Michael Bliss, emeritus professor of history at the University of Toronto, was one of the first people to examine the archives, in 1981, for his book “The Discovery of Insulin.”
The records, mainly in Swedish, were “very thorough,” he said in an interview, and “for comic relief, for each year there was a thick box labeled self-nominations,” which are ineligible.
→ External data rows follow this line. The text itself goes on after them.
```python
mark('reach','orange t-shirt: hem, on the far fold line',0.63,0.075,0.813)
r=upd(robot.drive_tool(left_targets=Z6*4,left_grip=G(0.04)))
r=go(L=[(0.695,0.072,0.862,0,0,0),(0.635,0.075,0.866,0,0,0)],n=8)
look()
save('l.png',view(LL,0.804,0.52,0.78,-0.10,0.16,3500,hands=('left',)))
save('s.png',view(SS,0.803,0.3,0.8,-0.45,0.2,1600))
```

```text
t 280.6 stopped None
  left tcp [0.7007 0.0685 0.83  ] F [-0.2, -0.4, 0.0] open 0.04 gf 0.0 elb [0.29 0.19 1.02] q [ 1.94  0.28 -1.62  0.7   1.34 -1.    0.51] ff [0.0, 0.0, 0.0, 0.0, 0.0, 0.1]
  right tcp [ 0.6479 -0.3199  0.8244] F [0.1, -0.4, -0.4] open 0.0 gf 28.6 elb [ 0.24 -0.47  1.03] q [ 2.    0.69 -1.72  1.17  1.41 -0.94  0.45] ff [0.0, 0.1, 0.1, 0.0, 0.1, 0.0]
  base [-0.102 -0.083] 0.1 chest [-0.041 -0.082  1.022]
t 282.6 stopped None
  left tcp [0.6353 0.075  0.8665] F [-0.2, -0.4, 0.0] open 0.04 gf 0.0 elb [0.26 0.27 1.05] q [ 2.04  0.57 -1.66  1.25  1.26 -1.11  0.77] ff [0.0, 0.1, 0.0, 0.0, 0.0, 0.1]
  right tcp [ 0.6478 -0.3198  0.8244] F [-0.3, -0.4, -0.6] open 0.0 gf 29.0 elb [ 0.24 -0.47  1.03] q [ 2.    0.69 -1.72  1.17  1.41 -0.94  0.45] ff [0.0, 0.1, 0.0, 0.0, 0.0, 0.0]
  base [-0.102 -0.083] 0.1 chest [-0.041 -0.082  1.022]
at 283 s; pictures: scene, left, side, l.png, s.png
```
Politics can play a role in selecting prize winners. Professor Bliss said that in his review of the Nobel documents, “you could see how people would carry on campaigns on behalf of certain people, getting others to write supporting letters and so on.”
The Nobels have spawned the creation of scores of other science awards. Many newer ones measure their success in part by the number of their winners who later become Nobel laureates.
Universities and research centers, too, publicize the number of Nobel winners they have produced or hired.
Nobel winners are selected for their discoveries, not their I.Q.’s, and most are not geniuses, said one Nobel laureate, Dr. Michael S. Brown of the University of Texas Southwestern Medical Center in Dallas.
Illustrating his point with a humorous anecdote, Dr. Brown recalled a moment when laureates met in Stockholm at the centennial of the Nobel Prizes: “If you really want to know what Nobel Prize winners are like, you should have been in the breakfast line seeing all these brilliant people wandering around randomly trying to find the scrambled eggs. It was like anything but a group of brilliant folks.”